Since launch in January, the app has about 7,800 downloads across iOS and Android, and crossed the three million tracked mile-mark at the end of July.
But Cleveland has taken the concept far beyond a simple sustainability marketing play. Now, users in specific markets can also earn cash rewards for their better transportation decisions when tracked through Hytch.
The rewards come from sponsor partners, the likes of Nissan, Goodwill Industries, Lipscomb University, Sprint, Reliant Bank, and more. For now, most partners are sponsoring riders in the Nashville area, Hytch’s home base, though Cleveland says they’re talking to organizations in several West Coast metro regions.
So, why would a company want to give people cash rewards for ride sharing? Cleveland says some are using it as an employee engagement tool, to connect their employees with the company’s broader sustainability goals.
City governments and organizations that benefit from less congestion also want to encourage carpooling. For example, the Nashville Predators sponsor rewards for Hytch users that split ride, therefore freeing up more parking space.
“So the system is basically a living reflection of what a community values in terms of decongestion,” explains Cleveland.
Hytch makes money off those transactions as well, by taking a fee from the sponsor funds they distribute to users. The sponsors only pay when users complete the actions they are encouraging.
And this July, the startup claimed 700 CO2KNs tokens, a blockchain-based rewards engine that can be used to mine a carbon neutral digital currency called C4Coin. The platform will soon be able to offer users the option to earn cryptocurrency on a carbon-negative blockchain.
The startup, now six full-time employees, was initially self-funded by Cleveland and his co-founder, Robert Hartline.

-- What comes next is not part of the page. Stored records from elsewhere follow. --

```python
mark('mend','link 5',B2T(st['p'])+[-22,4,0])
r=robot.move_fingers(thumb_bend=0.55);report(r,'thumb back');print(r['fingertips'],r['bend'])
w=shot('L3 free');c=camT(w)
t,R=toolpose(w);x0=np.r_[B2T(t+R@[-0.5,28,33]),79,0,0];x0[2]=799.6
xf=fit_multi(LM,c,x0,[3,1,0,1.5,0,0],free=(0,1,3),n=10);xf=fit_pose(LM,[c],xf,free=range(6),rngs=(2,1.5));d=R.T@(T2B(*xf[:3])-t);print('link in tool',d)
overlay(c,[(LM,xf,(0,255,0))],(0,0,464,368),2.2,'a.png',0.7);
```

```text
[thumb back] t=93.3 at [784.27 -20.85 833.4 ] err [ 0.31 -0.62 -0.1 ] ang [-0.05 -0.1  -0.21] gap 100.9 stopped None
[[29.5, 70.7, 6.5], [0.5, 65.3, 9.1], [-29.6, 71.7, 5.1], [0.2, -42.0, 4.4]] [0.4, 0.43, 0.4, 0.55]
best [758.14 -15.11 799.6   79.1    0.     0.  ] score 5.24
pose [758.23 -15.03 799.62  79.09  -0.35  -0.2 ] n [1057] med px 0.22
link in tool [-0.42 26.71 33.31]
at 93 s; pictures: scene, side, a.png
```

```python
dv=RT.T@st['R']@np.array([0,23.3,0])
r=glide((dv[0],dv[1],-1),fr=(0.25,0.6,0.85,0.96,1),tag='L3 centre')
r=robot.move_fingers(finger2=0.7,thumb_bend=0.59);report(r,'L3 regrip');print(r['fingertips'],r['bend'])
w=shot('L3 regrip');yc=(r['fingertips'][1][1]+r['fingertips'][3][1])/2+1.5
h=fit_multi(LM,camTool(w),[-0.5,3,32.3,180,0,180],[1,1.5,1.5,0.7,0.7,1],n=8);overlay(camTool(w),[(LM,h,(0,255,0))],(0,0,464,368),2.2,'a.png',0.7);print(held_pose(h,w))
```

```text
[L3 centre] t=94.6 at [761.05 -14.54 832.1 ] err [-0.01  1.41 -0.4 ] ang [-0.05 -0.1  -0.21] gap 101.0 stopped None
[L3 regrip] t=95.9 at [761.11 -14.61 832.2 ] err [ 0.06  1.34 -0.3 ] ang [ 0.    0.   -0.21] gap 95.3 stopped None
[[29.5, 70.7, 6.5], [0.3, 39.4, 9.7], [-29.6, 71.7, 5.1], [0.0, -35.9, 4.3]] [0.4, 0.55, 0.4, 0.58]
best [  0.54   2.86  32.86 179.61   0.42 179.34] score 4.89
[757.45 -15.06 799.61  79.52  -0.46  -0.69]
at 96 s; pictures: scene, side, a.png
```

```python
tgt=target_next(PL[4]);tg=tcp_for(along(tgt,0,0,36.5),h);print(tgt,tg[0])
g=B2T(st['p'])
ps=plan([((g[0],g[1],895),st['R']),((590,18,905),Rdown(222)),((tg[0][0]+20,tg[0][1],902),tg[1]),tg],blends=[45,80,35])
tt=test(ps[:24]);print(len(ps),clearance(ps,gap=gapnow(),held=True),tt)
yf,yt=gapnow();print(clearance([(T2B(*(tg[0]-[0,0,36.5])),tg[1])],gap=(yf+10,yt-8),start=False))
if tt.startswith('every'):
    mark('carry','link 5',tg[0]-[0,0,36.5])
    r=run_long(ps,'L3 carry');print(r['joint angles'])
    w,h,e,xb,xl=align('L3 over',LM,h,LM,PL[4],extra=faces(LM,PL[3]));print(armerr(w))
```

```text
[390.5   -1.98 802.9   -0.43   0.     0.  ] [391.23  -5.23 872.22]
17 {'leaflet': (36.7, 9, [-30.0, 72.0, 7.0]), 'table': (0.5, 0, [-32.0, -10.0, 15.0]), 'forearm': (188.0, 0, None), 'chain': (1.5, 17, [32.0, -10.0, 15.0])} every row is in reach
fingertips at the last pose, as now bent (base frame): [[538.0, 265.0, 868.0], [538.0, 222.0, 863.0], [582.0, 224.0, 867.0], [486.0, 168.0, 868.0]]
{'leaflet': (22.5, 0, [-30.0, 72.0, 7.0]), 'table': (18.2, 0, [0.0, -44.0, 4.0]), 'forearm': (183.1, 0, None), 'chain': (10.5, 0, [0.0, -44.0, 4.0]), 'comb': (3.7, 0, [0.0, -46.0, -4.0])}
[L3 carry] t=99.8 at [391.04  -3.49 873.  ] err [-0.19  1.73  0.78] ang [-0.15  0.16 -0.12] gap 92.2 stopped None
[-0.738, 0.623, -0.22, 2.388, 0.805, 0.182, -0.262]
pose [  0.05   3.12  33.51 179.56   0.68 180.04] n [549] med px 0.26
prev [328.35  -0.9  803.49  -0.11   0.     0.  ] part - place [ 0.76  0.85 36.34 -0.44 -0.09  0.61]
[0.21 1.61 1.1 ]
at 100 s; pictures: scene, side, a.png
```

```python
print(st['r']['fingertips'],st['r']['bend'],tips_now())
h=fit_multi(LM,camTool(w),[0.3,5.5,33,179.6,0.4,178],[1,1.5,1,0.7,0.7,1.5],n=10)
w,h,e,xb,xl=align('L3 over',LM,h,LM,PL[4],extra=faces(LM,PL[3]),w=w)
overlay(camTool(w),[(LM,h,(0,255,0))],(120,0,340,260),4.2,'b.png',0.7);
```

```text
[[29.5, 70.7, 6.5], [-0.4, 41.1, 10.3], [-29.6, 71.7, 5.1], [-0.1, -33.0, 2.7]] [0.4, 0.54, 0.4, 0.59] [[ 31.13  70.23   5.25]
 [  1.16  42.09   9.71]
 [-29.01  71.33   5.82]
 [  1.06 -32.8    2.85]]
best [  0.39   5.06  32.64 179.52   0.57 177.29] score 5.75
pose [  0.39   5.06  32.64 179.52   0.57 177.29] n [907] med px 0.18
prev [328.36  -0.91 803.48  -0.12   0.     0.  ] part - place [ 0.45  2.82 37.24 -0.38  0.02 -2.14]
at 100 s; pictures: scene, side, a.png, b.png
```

They have since taken funding from XMi Growth and InCrowd Capital and a number of angel investors, including celebrated “eco-explorer” David de Rothschild.
They also were the first recipient of a $150K investment from Launch Tennessee’s Impact Fund.
“Launch Tennessee is doing brave and important things for the entrepreneurial ecosystem,” Cleveland says. “I can think of nothing I’d rather see than for our company to be crazy-successful and for them to get an incredible return on their investment and turn around and invest more in entrepreneurship and Tennessee.”
Cleveland is seeking a Series A capital raise to expand faster and wider, noting the massive market and potential of the product.
“Just in the case of Nashville, there’s 350,000 cars that drive in every morning. 98 percent of them are one person in a car,” he shares.
“So, there’s a million empty seats driving to Nashville every day. We don’t have a transit problem, we have a motivation issue.”
“We want to put the right nudge at the right time for the right mobility decision.”